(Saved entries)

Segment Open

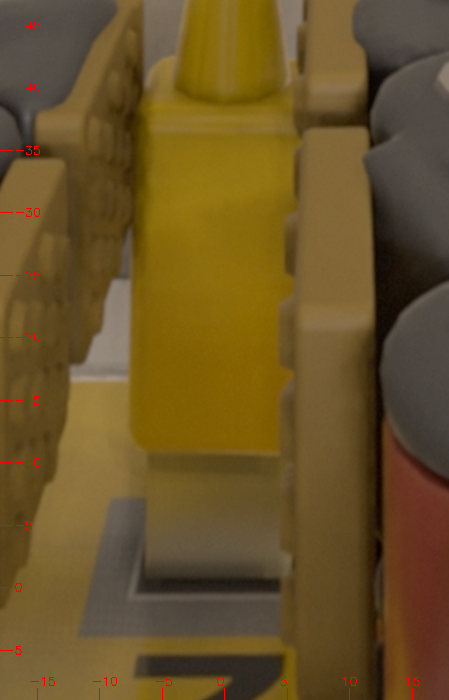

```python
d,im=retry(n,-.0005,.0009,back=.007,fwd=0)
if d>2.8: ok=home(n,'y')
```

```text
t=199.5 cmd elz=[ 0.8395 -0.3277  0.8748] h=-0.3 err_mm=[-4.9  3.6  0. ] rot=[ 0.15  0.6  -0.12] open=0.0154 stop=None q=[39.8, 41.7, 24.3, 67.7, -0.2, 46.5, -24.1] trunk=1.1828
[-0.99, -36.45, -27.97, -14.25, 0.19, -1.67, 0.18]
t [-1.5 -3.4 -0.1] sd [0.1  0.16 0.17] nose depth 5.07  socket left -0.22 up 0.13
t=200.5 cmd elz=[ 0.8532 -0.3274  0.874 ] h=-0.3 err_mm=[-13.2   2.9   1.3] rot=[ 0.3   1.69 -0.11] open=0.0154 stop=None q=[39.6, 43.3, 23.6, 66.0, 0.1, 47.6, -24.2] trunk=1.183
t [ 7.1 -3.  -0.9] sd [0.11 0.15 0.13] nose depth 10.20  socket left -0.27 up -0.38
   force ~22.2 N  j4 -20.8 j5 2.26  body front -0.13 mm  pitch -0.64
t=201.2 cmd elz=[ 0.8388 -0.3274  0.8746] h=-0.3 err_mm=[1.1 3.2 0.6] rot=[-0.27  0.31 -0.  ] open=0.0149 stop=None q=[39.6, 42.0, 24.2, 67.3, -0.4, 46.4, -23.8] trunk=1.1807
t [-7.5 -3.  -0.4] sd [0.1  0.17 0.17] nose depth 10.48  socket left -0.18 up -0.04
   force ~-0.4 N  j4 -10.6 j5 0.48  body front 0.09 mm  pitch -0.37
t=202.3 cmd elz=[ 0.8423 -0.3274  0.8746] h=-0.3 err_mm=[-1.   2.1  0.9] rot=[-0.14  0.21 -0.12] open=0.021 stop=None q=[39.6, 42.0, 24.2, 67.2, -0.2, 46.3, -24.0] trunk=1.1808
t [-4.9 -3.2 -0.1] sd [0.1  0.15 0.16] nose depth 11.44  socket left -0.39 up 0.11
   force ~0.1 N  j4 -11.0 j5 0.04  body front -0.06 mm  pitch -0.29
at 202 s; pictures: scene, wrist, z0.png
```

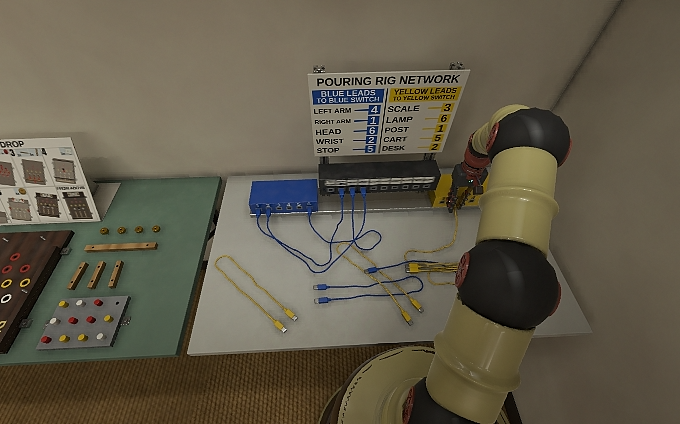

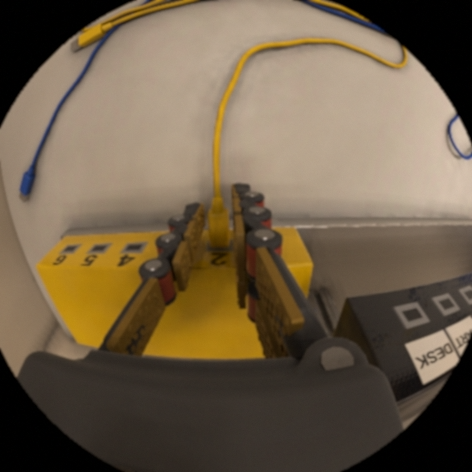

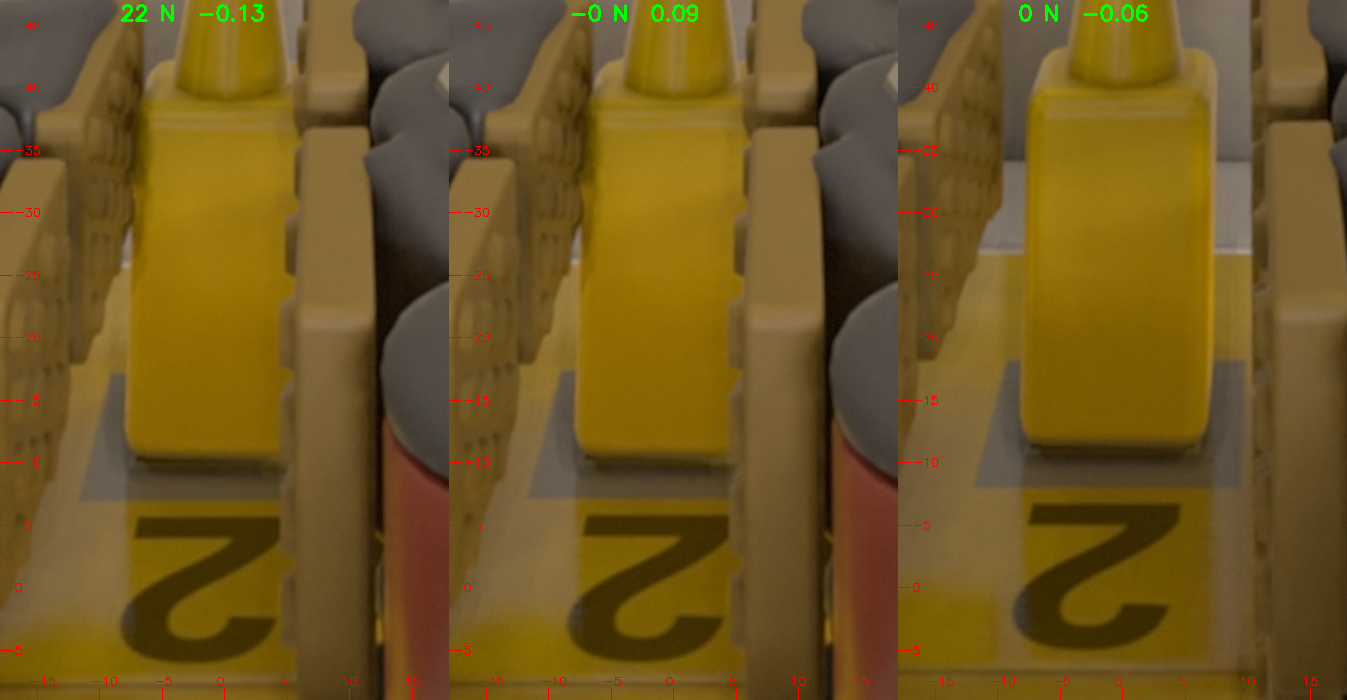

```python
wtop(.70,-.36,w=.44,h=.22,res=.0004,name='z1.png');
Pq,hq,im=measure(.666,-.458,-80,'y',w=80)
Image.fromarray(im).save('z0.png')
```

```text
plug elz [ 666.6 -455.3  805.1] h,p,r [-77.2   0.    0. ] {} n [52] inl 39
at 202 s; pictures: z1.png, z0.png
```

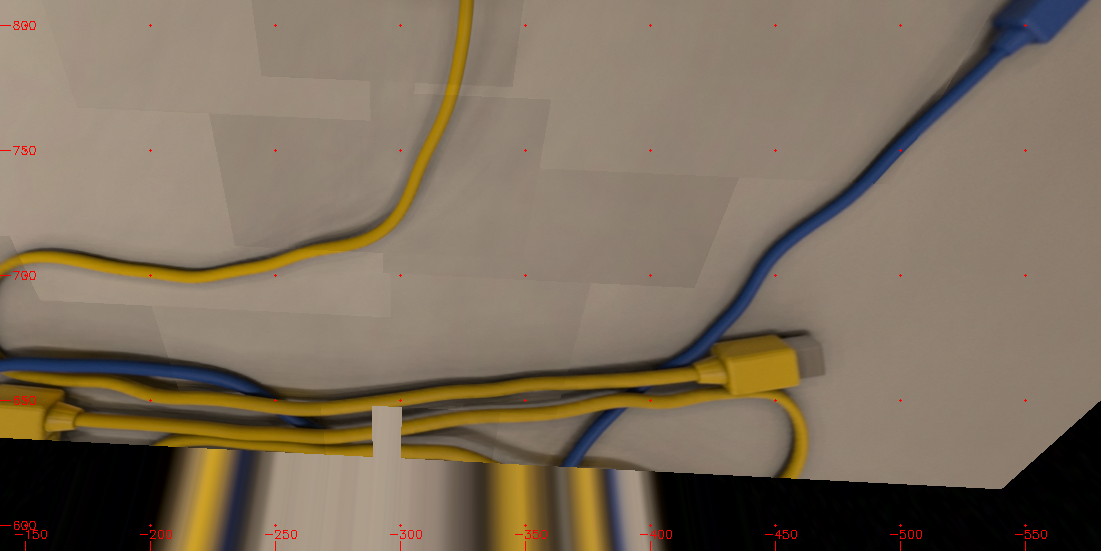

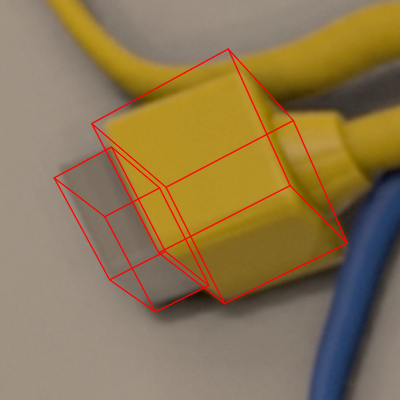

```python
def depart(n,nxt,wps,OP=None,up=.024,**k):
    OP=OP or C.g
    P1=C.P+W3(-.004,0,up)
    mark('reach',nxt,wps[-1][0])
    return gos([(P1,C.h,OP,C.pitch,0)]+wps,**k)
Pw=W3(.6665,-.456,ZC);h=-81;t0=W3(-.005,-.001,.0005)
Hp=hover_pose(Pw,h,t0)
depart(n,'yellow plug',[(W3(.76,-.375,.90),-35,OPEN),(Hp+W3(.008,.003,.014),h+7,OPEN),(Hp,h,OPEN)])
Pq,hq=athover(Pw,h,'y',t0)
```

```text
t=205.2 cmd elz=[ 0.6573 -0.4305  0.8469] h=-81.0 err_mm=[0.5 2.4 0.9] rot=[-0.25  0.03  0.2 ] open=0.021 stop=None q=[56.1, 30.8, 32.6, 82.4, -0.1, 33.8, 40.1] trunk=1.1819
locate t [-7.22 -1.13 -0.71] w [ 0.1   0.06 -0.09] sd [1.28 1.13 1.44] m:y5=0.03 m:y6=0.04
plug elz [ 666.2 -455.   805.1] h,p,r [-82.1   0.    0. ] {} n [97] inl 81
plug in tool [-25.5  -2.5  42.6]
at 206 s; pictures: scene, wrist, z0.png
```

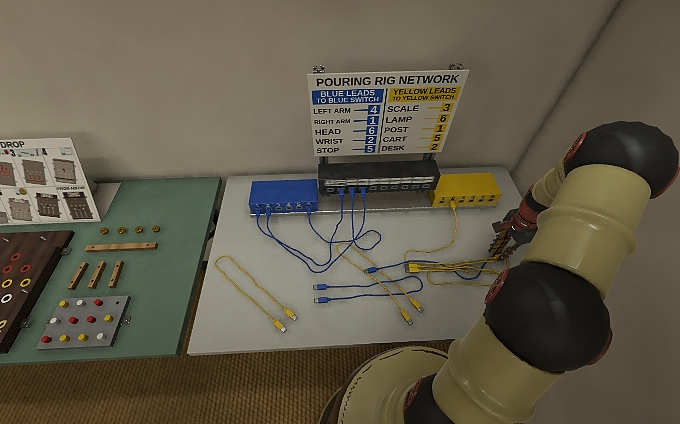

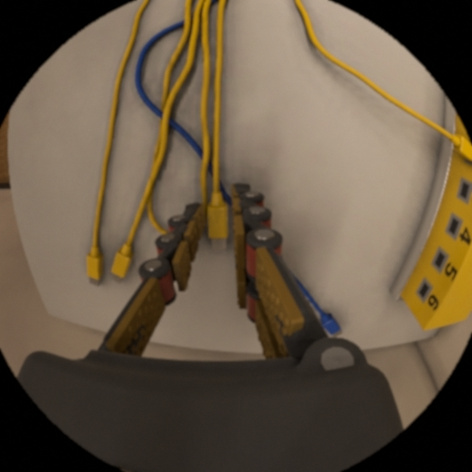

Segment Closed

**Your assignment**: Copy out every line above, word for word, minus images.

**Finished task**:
```python
d,im=retry(n,-.0005,.0009,back=.007,fwd=0)
if d>2.8: ok=home(n,'y')
```

```text
t=199.5 cmd elz=[ 0.8395 -0.3277  0.8748] h=-0.3 err_mm=[-4.9  3.6  0. ] rot=[ 0.15  0.6  -0.12] open=0.0154 stop=None q=[39.8, 41.7, 24.3, 67.7, -0.2, 46.5, -24.1] trunk=1.1828
[-0.99, -36.45, -27.97, -14.25, 0.19, -1.67, 0.18]
t [-1.5 -3.4 -0.1] sd [0.1  0.16 0.17] nose depth 5.07  socket left -0.22 up 0.13
t=200.5 cmd elz=[ 0.8532 -0.3274  0.874 ] h=-0.3 err_mm=[-13.2   2.9   1.3] rot=[ 0.3   1.69 -0.11] open=0.0154 stop=None q=[39.6, 43.3, 23.6, 66.0, 0.1, 47.6, -24.2] trunk=1.183
t [ 7.1 -3.  -0.9] sd [0.11 0.15 0.13] nose depth 10.20  socket left -0.27 up -0.38
   force ~22.2 N  j4 -20.8 j5 2.26  body front -0.13 mm  pitch -0.64
t=201.2 cmd elz=[ 0.8388 -0.3274  0.8746] h=-0.3 err_mm=[1.1 3.2 0.6] rot=[-0.27  0.31 -0.  ] open=0.0149 stop=None q=[39.6, 42.0, 24.2, 67.3, -0.4, 46.4, -23.8] trunk=1.1807
t [-7.5 -3.  -0.4] sd [0.1  0.17 0.17] nose depth 10.48  socket left -0.18 up -0.04
   force ~-0.4 N  j4 -10.6 j5 0.48  body front 0.09 mm  pitch -0.37
t=202.3 cmd elz=[ 0.8423 -0.3274  0.8746] h=-0.3 err_mm=[-1.   2.1  0.9] rot=[-0.14  0.21 -0.12] open=0.021 stop=None q=[39.6, 42.0, 24.2, 67.2, -0.2, 46.3, -24.0] trunk=1.1808
t [-4.9 -3.2 -0.1] sd [0.1  0.15 0.16] nose depth 11.44  socket left -0.39 up 0.11
   force ~0.1 N  j4 -11.0 j5 0.04  body front -0.06 mm  pitch -0.29
at 202 s; pictures: scene, wrist, z0.png
```




```python
wtop(.70,-.36,w=.44,h=.22,res=.0004,name='z1.png');
Pq,hq,im=measure(.666,-.458,-80,'y',w=80)
Image.fromarray(im).save('z0.png')
```

```text
plug elz [ 666.6 -455.3  805.1] h,p,r [-77.2   0.    0. ] {} n [52] inl 39
at 202 s; pictures: z1.png, z0.png
```



```python
def depart(n,nxt,wps,OP=None,up=.024,**k):
    OP=OP or C.g
    P1=C.P+W3(-.004,0,up)
    mark('reach',nxt,wps[-1][0])
    return gos([(P1,C.h,OP,C.pitch,0)]+wps,**k)
Pw=W3(.6665,-.456,ZC);h=-81;t0=W3(-.005,-.001,.0005)
Hp=hover_pose(Pw,h,t0)
depart(n,'yellow plug',[(W3(.76,-.375,.90),-35,OPEN),(Hp+W3(.008,.003,.014),h+7,OPEN),(Hp,h,OPEN)])
Pq,hq=athover(Pw,h,'y',t0)
```

```text
t=205.2 cmd elz=[ 0.6573 -0.4305  0.8469] h=-81.0 err_mm=[0.5 2.4 0.9] rot=[-0.25  0.03  0.2 ] open=0.021 stop=None q=[56.1, 30.8, 32.6, 82.4, -0.1, 33.8, 40.1] trunk=1.1819
locate t [-7.22 -1.13 -0.71] w [ 0.1   0.06 -0.09] sd [1.28 1.13 1.44] m:y5=0.03 m:y6=0.04
plug elz [ 666.2 -455.   805.1] h,p,r [-82.1   0.    0. ] {} n [97] inl 81
plug in tool [-25.5  -2.5  42.6]
at 206 s; pictures: scene, wrist, z0.png
```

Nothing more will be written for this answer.